The Church (The Cloister Trilogy 3)
Page 5
“Oh, God.” I swipe at my eyes and stand. “I have to get you down.”
“No.” He flexes his legs again, standing. “Don’t.”
“You’ll die.” I’m wearing a light jacket, but I can feel the cool air seeping through. “When it gets dark, for sure. You’ll die of exposure.”
“Maybe.” He peers down at me, constant pain etched into his face. “But you can’t interfere. You don’t want to be up here with me.”
If I wasn’t such a coward, that’s exactly where I would be. I should have listened to him, taken some chances. Instead, here I am, drunk, useless, and a fucking disgrace. “I can’t let him kill you.”
“He won’t.”
“How do you know?”
“If he wanted to kill me, he would have done it already. With more show. And probably with fire or some sort of over-the-top crazy shit.”
“You’re just guessing.” The cross seems pretty fucking over-the-top crazy to me.
“Maybe.” He shakes his head a little. “But I’m not what’s important. I need you to help Delilah. Save her. Don’t let that senator take her.”
“How?”
“I don’t know, and I can’t do anything about it at the moment.” He lets out a raspy laugh. “A bit tied up. Really nailed.” He winces, his false bravado cracking under his own weight.
“How did we get here?” I dig my palms into my eye sockets, trying to rub away the image of my brother, naked, nailed to a fucking cross. It doesn’t go anywhere. Will it ever leave?
He doesn’t offer an answer.
I look up again, the sacrilege and horror melding into a desperate need to vomit that I force down. My panic rises instead. “I can get you. I just need—I don’t know—a ladder or something.”
“You can’t.” His hoarse voice drops to a whisper. “You can’t save me, Noah.”
“When it gets dark, the temperature will plummet. You won’t last up there.” Will Dad let him die like this? No matter what Adam says, I don’t know the answer, and that scares the shit out of me.
He lets his head hang. Maybe he’s only been holding it up this whole time out of pride, or worse—to show me that he can take it. He can’t. No one can.
“Leave it, Noah. I told you. I can’t have you up here next to me. Look after Delilah. Keep an eye on Dad. Don’t let on about Mom. And … talk to Grace. See if you can work with her to help Delilah.”
“Grace?” I must be hearing things. Thanks, liquor.
“Yes. She will want to keep Delilah safe.”
“Did I just enter some other, I don’t know, reality or something?”
“Just trust me. But not her all the way. Or Mom.”
“Mom. Right.” The booze still forms a film over my thoughts, but she cuts through it. “Maybe she can do something.”

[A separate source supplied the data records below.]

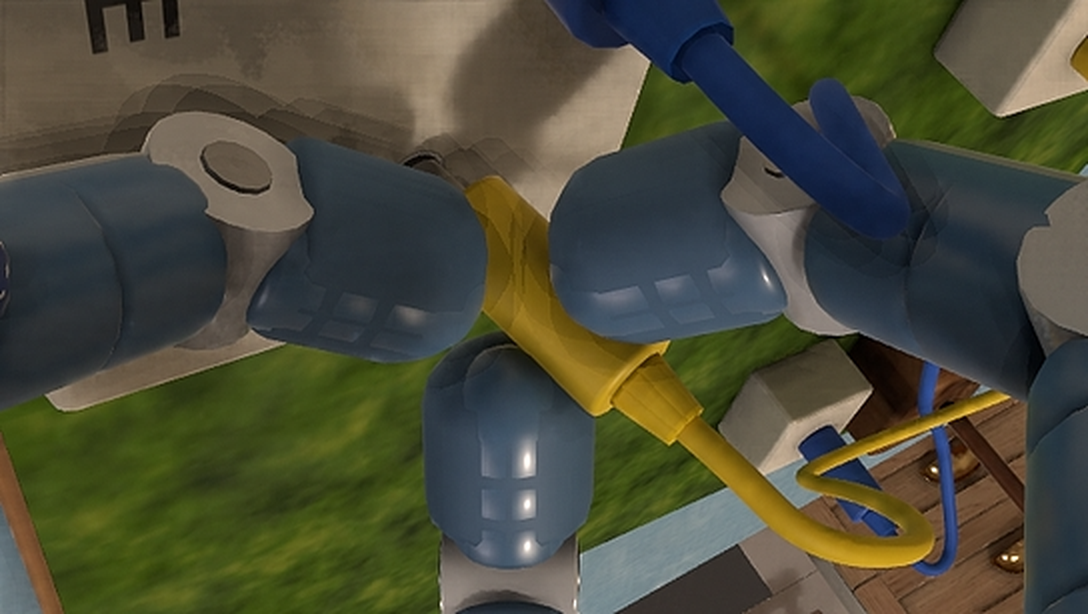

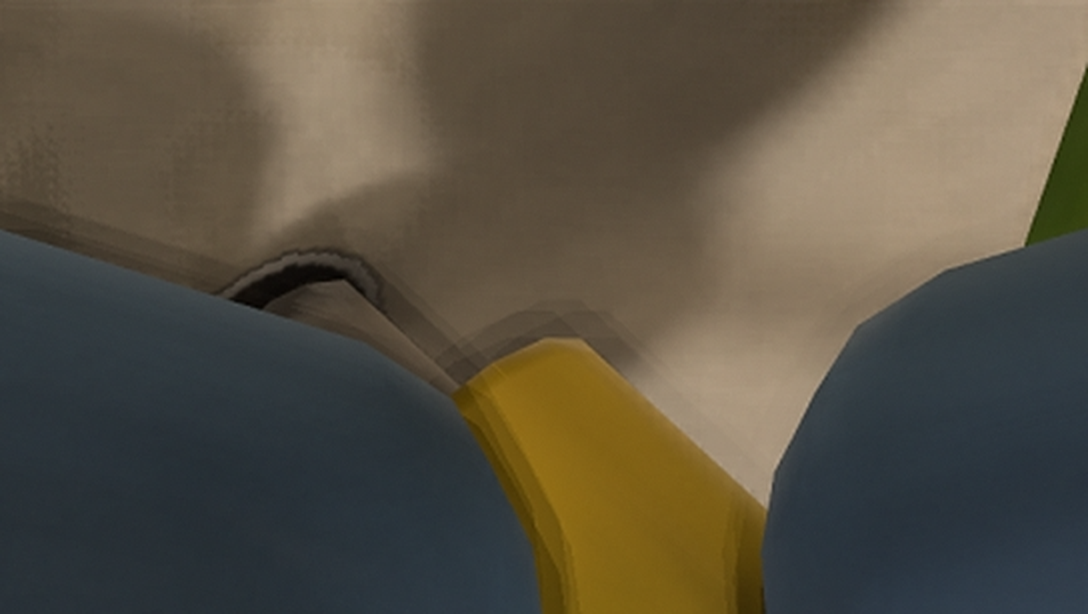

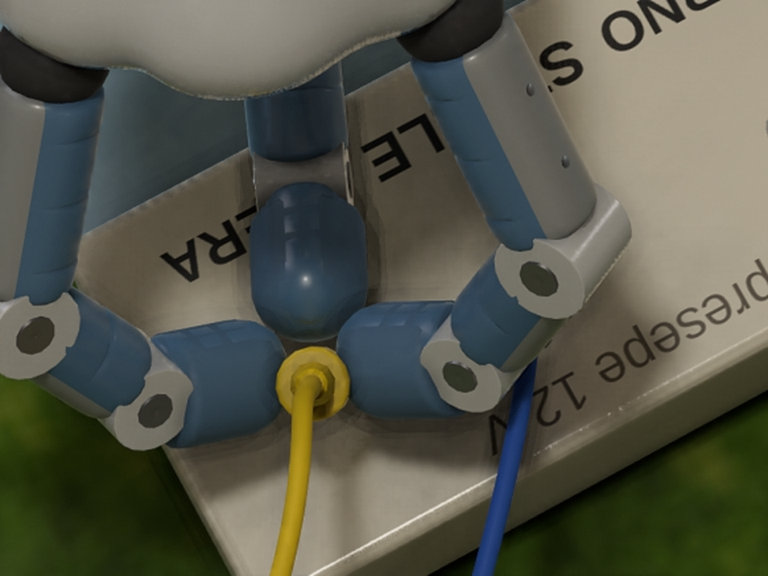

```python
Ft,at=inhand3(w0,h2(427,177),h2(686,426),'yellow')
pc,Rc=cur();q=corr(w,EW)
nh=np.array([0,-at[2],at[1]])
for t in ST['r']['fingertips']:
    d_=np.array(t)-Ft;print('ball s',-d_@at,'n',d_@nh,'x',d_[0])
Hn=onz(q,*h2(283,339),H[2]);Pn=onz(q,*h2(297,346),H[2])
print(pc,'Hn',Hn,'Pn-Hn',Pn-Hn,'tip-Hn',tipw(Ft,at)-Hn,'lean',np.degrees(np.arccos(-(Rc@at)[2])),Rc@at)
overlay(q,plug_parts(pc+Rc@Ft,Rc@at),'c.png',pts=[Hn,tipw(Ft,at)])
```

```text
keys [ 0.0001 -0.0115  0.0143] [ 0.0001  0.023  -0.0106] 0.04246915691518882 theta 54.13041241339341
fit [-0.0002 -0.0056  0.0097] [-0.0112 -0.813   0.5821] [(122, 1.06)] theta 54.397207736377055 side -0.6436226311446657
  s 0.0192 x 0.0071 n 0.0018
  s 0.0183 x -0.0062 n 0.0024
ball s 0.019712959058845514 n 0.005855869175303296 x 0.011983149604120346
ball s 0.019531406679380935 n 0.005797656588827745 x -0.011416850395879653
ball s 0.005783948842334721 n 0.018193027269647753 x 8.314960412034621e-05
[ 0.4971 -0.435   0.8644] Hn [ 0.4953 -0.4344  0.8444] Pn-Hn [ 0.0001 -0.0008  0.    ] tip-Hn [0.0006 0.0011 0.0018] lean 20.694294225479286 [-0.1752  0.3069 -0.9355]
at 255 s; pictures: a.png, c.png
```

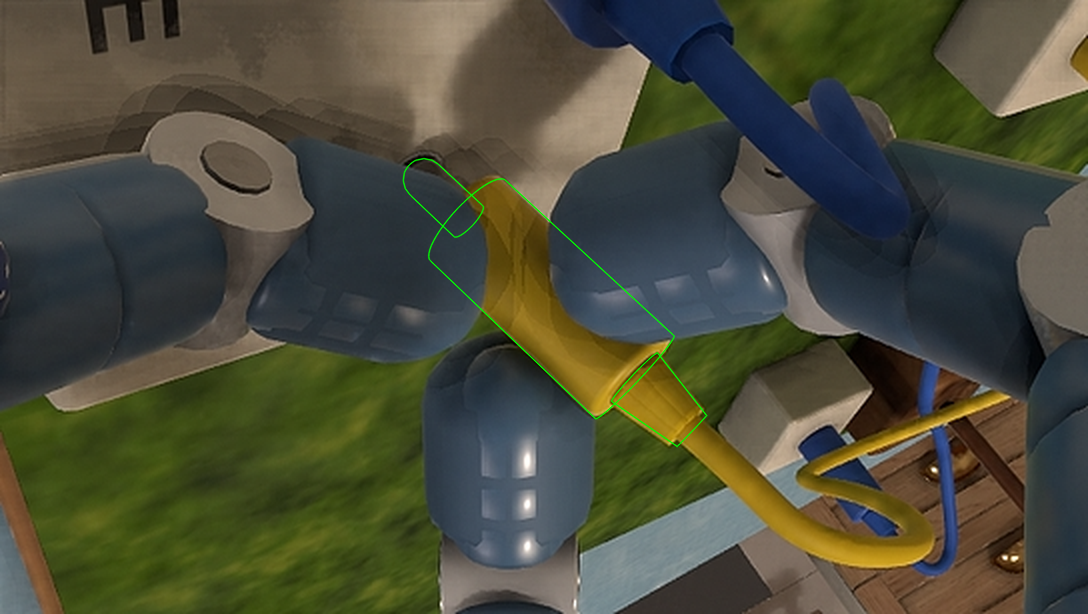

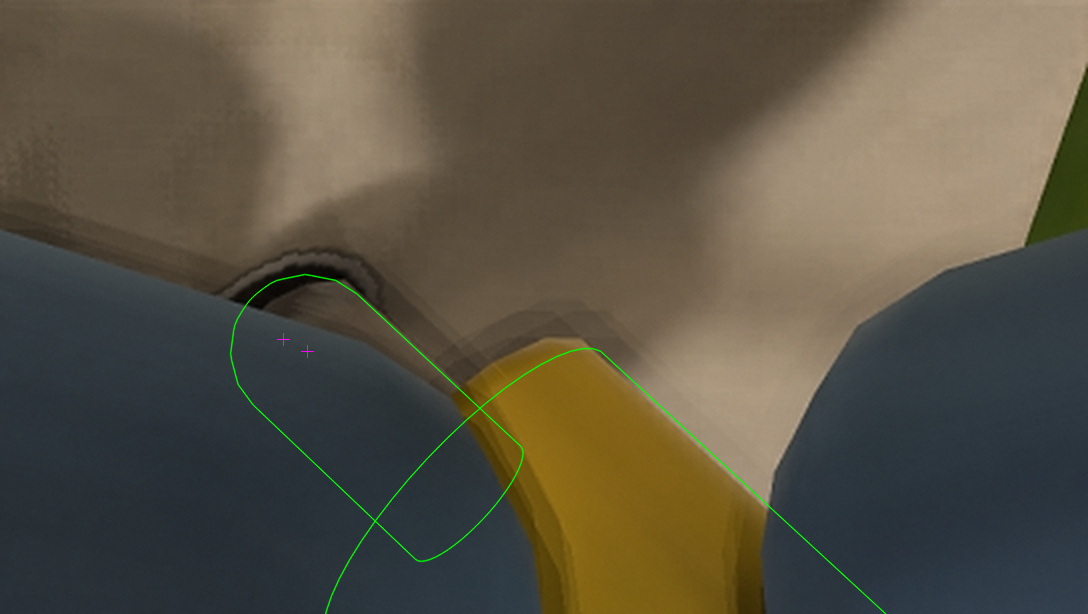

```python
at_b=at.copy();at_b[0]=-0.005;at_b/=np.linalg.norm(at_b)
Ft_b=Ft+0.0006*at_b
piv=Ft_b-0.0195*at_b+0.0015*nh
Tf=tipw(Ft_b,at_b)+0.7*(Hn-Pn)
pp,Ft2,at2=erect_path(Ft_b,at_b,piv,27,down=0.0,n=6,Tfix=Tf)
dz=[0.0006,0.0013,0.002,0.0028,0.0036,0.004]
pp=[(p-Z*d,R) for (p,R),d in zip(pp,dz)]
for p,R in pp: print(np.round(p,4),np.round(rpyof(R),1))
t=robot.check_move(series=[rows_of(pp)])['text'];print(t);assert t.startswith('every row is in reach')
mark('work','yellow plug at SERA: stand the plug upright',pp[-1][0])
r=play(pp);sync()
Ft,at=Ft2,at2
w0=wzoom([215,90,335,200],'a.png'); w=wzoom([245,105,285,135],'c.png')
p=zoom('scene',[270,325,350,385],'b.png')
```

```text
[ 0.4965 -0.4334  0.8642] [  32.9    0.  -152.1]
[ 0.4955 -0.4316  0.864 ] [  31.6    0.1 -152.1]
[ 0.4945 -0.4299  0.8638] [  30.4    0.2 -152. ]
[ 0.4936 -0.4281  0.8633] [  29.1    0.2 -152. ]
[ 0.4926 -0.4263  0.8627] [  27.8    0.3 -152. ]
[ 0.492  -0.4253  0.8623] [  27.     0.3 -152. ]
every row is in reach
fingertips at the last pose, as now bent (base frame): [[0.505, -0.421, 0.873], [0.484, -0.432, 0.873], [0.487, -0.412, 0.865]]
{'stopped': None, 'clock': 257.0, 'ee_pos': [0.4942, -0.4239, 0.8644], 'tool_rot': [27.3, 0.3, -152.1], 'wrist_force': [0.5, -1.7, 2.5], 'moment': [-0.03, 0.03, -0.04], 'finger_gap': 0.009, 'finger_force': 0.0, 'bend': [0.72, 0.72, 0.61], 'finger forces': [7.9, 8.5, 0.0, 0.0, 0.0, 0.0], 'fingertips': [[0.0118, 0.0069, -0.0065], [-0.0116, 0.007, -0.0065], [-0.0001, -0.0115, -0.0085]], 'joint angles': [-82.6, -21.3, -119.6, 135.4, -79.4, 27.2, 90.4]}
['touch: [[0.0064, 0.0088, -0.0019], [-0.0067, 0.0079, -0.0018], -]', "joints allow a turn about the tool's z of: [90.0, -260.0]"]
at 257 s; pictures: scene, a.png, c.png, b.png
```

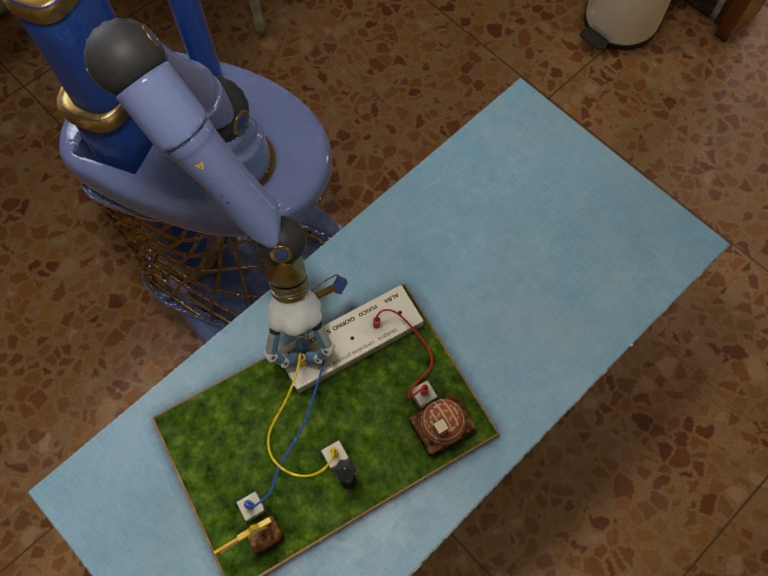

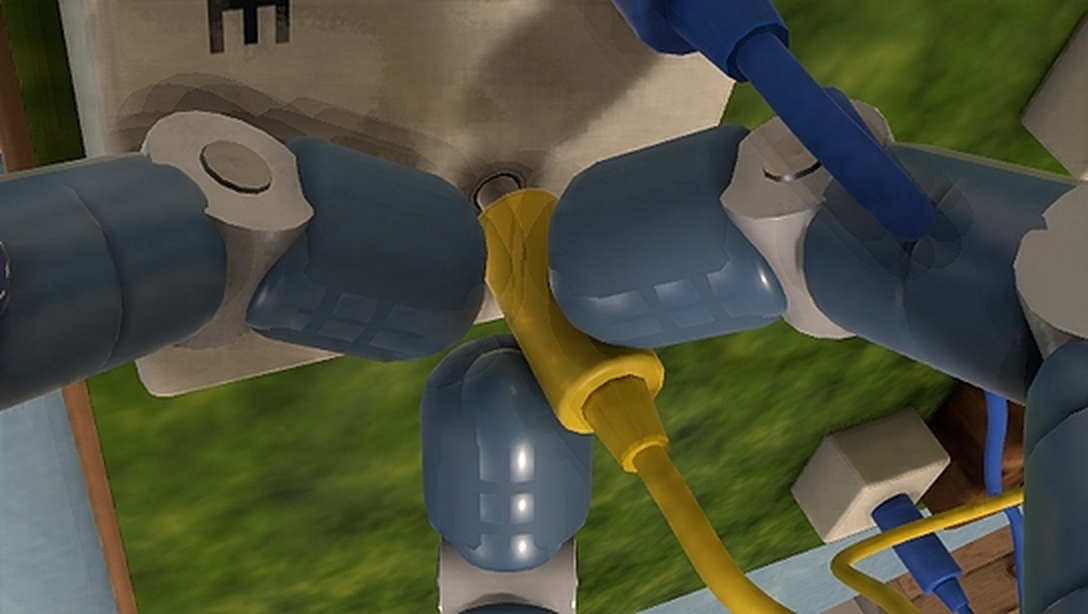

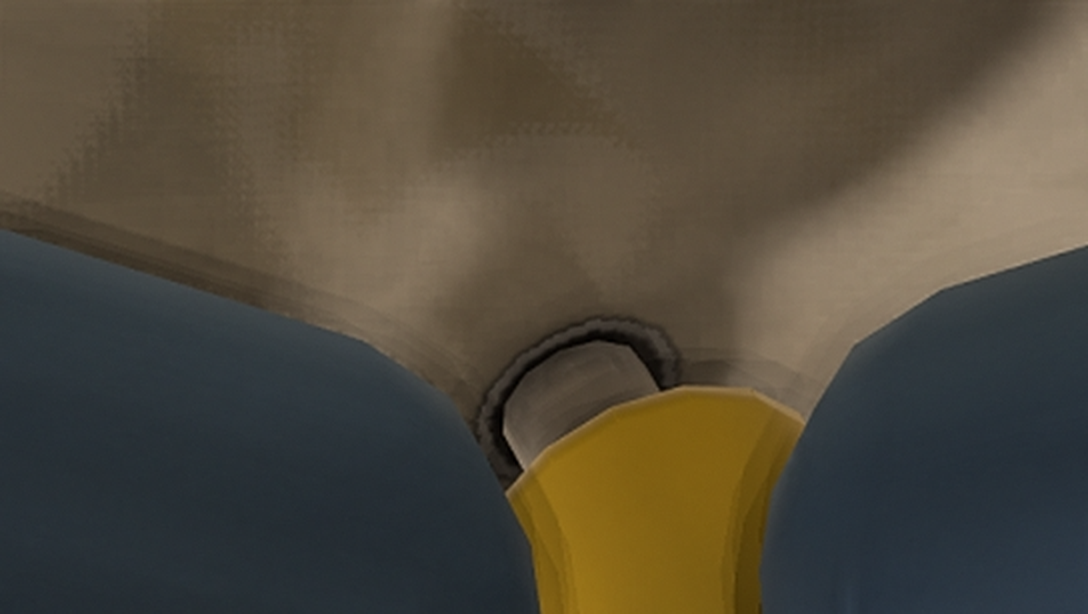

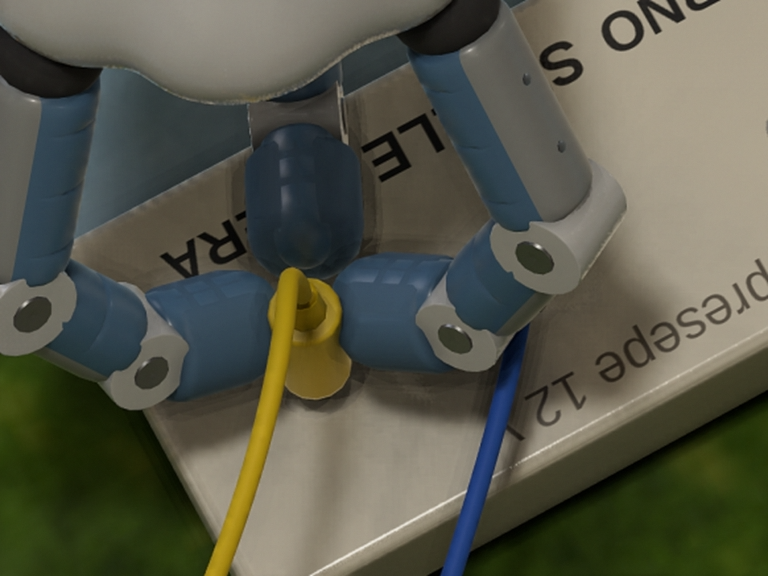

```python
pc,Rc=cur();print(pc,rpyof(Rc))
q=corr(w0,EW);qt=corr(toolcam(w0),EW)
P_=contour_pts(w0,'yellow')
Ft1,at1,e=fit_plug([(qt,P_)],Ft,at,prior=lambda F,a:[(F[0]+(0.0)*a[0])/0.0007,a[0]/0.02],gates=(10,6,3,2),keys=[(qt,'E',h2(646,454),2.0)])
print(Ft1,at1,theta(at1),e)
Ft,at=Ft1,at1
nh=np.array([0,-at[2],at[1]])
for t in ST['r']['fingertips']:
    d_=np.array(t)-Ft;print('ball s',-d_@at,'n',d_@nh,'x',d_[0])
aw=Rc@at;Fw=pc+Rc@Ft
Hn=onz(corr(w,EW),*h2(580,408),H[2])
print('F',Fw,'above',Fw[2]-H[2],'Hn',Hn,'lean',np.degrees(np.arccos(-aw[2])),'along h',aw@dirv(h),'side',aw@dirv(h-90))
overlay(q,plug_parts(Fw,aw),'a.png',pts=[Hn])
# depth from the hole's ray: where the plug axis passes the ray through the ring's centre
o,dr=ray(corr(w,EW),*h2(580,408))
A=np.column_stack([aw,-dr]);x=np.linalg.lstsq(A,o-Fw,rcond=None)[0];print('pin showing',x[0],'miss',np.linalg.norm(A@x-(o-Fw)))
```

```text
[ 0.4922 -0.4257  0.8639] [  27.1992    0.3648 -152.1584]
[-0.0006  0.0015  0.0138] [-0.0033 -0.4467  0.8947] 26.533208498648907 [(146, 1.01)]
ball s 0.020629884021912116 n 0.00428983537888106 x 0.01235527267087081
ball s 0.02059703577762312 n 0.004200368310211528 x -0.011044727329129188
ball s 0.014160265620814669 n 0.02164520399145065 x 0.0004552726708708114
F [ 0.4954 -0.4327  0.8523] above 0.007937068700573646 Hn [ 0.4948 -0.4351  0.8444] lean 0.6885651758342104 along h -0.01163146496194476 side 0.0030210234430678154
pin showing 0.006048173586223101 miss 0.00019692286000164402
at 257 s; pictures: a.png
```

“She won’t tip her hand. Not yet. Not until she’s ready to take over.” He narrows his eyes, my shrewd brother still alive inside his aching shell. “Don’t believe anything she tells you. Not really. She’s a snake. Don’t show her your weaknesses. Spin lies with your truth. If you’re honest with her, she’ll use that information to gut you when the time’s right.”
“How do you know?”
“Because that’s how I’d play it.” His brow furrows. “I need you to go.”
“What? Why?”
“I can’t hold on much longer. My legs. They’re already worn out. I have to let go again. But when I do …”
“Fuck.” I step toward the cross. Maybe I can scale it and give him some sort of relief.
“Don’t.” He tenses. “Can’t risk it. Please. Go.”
I want to roar and tear the fucking cross out of the ground. But I got him here. My actions—or, really, my inaction. Because I wouldn’t back him, he’s here. My eyes tingle. Fuck.
“I’m sorry.” I won’t cry. Not again. Not ever. I don’t deserve it. “I’m so sorry.”
“None of this is your fault. You were so young when this all started.” His scratchy voice softens. “You didn’t have a chance, Noah. Not at all.”
“Don’t make excuses for me.”
“They’re not excuses. Just the truth. You can’t help it. I forgive you. I’ll always forgive you.”
Just hearing him say it knocks the breath out of me.
“Please.” His voice breaks. “Go before I can’t—” His words cut off on a wretched groan as his toes slip off the edge. “Please,” he gasps.
“Fuck!” I’m desperate to climb up and help.
“Go.” It’s not a request, he’s begging me. I’ve never heard him beg, not like this, not broken to the point that I see the boy inside the man—the same scared kid that I was when our father started Heavenly and tore us away from everything we knew. The same scared kid I am.
Against every instinct I have, I turn and stride away, my steps still wobbly but with renewed purpose.
I’m barely out of the punishment circle before his searing cry tears through the chilled air, cutting through bone and straight to my heart.